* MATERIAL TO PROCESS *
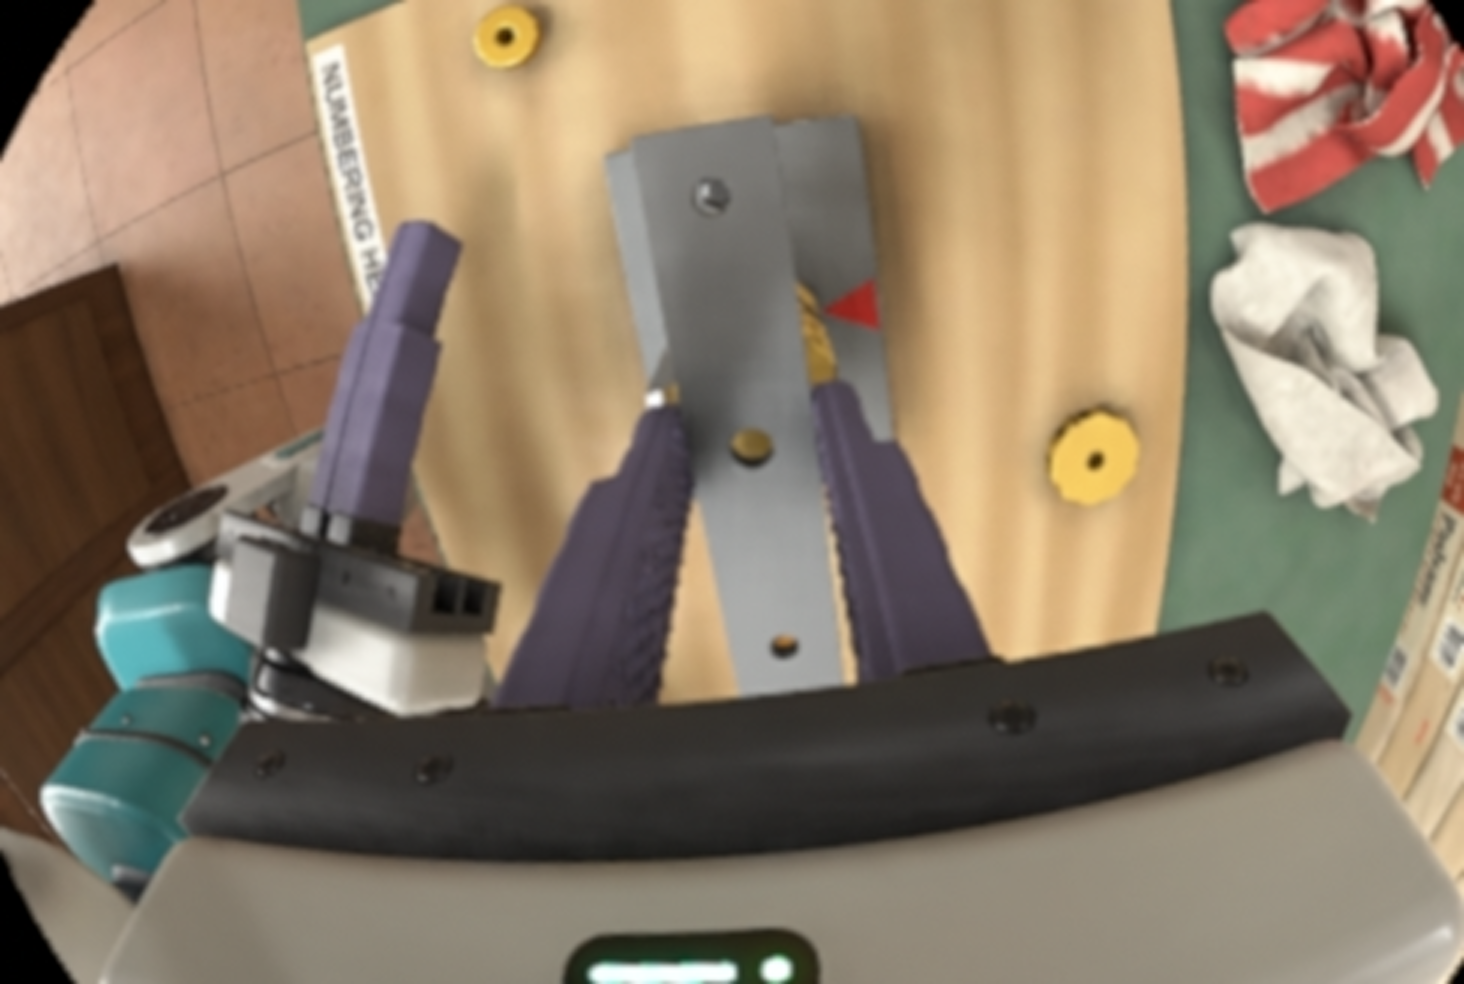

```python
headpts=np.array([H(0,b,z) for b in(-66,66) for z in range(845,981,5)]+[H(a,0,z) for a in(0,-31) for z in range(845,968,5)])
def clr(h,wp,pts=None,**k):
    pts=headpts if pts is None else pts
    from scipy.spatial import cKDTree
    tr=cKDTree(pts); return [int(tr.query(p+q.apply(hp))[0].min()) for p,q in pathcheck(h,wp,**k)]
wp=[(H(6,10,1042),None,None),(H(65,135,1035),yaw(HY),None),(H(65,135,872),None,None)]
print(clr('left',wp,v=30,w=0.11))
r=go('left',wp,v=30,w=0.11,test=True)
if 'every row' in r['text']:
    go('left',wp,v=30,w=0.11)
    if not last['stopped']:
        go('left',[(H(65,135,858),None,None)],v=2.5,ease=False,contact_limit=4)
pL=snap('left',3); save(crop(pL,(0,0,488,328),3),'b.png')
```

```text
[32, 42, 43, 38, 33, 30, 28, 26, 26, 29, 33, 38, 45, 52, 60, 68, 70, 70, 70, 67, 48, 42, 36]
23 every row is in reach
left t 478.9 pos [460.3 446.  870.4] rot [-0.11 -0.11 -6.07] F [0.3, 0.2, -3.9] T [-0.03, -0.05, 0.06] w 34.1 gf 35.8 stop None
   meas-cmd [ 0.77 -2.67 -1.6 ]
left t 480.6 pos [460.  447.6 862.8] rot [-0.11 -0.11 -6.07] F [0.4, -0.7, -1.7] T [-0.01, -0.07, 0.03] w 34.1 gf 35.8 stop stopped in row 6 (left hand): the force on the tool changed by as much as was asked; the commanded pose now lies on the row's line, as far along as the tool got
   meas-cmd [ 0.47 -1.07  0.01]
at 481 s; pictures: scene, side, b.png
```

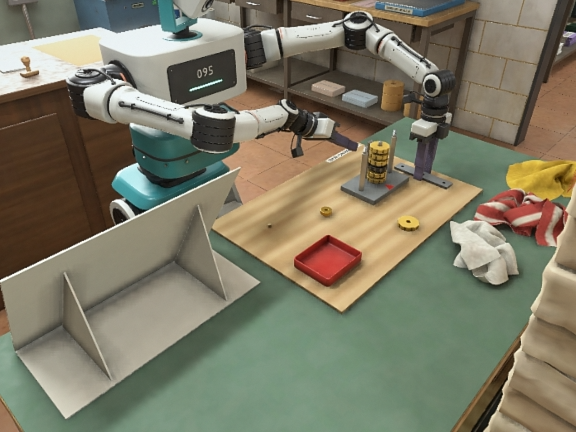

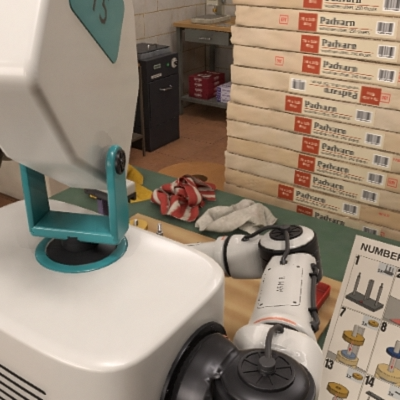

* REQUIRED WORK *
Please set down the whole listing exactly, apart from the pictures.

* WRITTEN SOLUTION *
```python
headpts=np.array([H(0,b,z) for b in(-66,66) for z in range(845,981,5)]+[H(a,0,z) for a in(0,-31) for z in range(845,968,5)])
def clr(h,wp,pts=None,**k):
    pts=headpts if pts is None else pts
    from scipy.spatial import cKDTree
    tr=cKDTree(pts); return [int(tr.query(p+q.apply(hp))[0].min()) for p,q in pathcheck(h,wp,**k)]
wp=[(H(6,10,1042),None,None),(H(65,135,1035),yaw(HY),None),(H(65,135,872),None,None)]
print(clr('left',wp,v=30,w=0.11))
r=go('left',wp,v=30,w=0.11,test=True)
if 'every row' in r['text']:
    go('left',wp,v=30,w=0.11)
    if not last['stopped']:
        go('left',[(H(65,135,858),None,None)],v=2.5,ease=False,contact_limit=4)
pL=snap('left',3); save(crop(pL,(0,0,488,328),3),'b.png')
```

```text
[32, 42, 43, 38, 33, 30, 28, 26, 26, 29, 33, 38, 45, 52, 60, 68, 70, 70, 70, 67, 48, 42, 36]
23 every row is in reach
left t 478.9 pos [460.3 446.  870.4] rot [-0.11 -0.11 -6.07] F [0.3, 0.2, -3.9] T [-0.03, -0.05, 0.06] w 34.1 gf 35.8 stop None
   meas-cmd [ 0.77 -2.67 -1.6 ]
left t 480.6 pos [460.  447.6 862.8] rot [-0.11 -0.11 -6.07] F [0.4, -0.7, -1.7] T [-0.01, -0.07, 0.03] w 34.1 gf 35.8 stop stopped in row 6 (left hand): the force on the tool changed by as much as was asked; the commanded pose now lies on the row's line, as far along as the tool got
   meas-cmd [ 0.47 -1.07  0.01]
at 481 s; pictures: scene, side, b.png
```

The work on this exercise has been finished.